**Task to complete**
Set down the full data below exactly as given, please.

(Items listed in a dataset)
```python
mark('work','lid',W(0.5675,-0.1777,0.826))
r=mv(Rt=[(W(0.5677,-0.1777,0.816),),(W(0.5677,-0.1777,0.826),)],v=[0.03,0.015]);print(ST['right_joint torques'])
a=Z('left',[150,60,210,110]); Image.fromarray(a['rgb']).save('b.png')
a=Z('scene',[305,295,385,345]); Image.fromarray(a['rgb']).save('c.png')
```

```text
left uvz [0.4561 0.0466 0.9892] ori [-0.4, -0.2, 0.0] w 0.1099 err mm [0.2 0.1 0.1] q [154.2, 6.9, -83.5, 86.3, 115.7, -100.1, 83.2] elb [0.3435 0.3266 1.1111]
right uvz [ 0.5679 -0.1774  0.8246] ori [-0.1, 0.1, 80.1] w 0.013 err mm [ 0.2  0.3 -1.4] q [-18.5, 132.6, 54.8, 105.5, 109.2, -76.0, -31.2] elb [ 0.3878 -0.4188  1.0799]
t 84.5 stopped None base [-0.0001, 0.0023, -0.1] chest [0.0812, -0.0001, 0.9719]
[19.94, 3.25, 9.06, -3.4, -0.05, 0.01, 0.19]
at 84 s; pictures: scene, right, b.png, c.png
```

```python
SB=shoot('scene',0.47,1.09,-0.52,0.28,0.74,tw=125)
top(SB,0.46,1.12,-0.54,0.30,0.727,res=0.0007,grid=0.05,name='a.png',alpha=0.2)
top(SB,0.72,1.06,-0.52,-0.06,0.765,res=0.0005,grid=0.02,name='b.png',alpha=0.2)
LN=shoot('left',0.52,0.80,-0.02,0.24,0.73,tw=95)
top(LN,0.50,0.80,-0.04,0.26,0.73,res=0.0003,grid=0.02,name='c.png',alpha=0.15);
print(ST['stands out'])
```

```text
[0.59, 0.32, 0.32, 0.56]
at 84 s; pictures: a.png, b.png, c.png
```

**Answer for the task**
```python
mark('work','lid',W(0.5675,-0.1777,0.826))
r=mv(Rt=[(W(0.5677,-0.1777,0.816),),(W(0.5677,-0.1777,0.826),)],v=[0.03,0.015]);print(ST['right_joint torques'])
a=Z('left',[150,60,210,110]); Image.fromarray(a['rgb']).save('b.png')
a=Z('scene',[305,295,385,345]); Image.fromarray(a['rgb']).save('c.png')
```

```text
left uvz [0.4561 0.0466 0.9892] ori [-0.4, -0.2, 0.0] w 0.1099 err mm [0.2 0.1 0.1] q [154.2, 6.9, -83.5, 86.3, 115.7, -100.1, 83.2] elb [0.3435 0.3266 1.1111]
right uvz [ 0.5679 -0.1774  0.8246] ori [-0.1, 0.1, 80.1] w 0.013 err mm [ 0.2  0.3 -1.4] q [-18.5, 132.6, 54.8, 105.5, 109.2, -76.0, -31.2] elb [ 0.3878 -0.4188  1.0799]
t 84.5 stopped None base [-0.0001, 0.0023, -0.1] chest [0.0812, -0.0001, 0.9719]
[19.94, 3.25, 9.06, -3.4, -0.05, 0.01, 0.19]
at 84 s; pictures: scene, right, b.png, c.png
```

```python
SB=shoot('scene',0.47,1.09,-0.52,0.28,0.74,tw=125)
top(SB,0.46,1.12,-0.54,0.30,0.727,res=0.0007,grid=0.05,name='a.png',alpha=0.2)
top(SB,0.72,1.06,-0.52,-0.06,0.765,res=0.0005,grid=0.02,name='b.png',alpha=0.2)
LN=shoot('left',0.52,0.80,-0.02,0.24,0.73,tw=95)
top(LN,0.50,0.80,-0.04,0.26,0.73,res=0.0003,grid=0.02,name='c.png',alpha=0.15);
print(ST['stands out'])
```

```text
[0.59, 0.32, 0.32, 0.56]
at 84 s; pictures: a.png, b.png, c.png
```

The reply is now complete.